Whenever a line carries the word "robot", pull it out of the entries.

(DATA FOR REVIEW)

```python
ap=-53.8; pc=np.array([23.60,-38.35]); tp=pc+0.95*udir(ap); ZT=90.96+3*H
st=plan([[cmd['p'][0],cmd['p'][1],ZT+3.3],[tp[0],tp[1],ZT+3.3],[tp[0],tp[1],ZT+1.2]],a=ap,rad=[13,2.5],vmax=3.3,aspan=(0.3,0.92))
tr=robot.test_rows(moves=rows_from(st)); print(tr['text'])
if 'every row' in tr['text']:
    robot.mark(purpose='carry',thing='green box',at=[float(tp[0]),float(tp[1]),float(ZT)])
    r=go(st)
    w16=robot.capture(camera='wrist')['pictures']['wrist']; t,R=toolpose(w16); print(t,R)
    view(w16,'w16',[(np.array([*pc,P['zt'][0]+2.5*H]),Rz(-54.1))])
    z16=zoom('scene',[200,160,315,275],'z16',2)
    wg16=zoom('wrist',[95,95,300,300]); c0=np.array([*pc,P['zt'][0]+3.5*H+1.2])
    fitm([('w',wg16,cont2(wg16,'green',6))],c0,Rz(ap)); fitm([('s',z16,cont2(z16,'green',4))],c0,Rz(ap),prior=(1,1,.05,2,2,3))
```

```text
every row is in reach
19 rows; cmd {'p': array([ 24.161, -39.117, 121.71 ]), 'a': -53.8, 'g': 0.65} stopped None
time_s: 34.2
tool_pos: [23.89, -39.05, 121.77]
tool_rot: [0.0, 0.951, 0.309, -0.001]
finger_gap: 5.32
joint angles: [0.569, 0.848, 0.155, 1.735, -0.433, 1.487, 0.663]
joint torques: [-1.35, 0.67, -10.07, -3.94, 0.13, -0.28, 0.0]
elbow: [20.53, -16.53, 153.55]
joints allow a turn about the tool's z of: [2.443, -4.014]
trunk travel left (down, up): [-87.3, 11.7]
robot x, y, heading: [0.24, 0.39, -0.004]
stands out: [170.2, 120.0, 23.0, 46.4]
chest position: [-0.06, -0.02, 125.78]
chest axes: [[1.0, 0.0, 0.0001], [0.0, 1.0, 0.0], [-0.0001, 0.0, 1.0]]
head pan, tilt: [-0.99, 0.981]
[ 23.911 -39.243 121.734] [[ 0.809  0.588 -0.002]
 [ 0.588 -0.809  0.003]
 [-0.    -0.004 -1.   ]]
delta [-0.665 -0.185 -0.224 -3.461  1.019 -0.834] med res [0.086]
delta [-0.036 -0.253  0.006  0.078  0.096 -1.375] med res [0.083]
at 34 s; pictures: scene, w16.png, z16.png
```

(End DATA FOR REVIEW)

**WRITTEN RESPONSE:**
tr=robot.test_rows(moves=rows_from(st)); print(tr['text'])
    robot.mark(purpose='carry',thing='green box',at=[float(tp[0]),float(tp[1]),float(ZT)])
    w16=robot.capture(camera='wrist')['pictures']['wrist']; t,R=toolpose(w16); print(t,R)
robot x, y, heading: [0.24, 0.39, -0.004]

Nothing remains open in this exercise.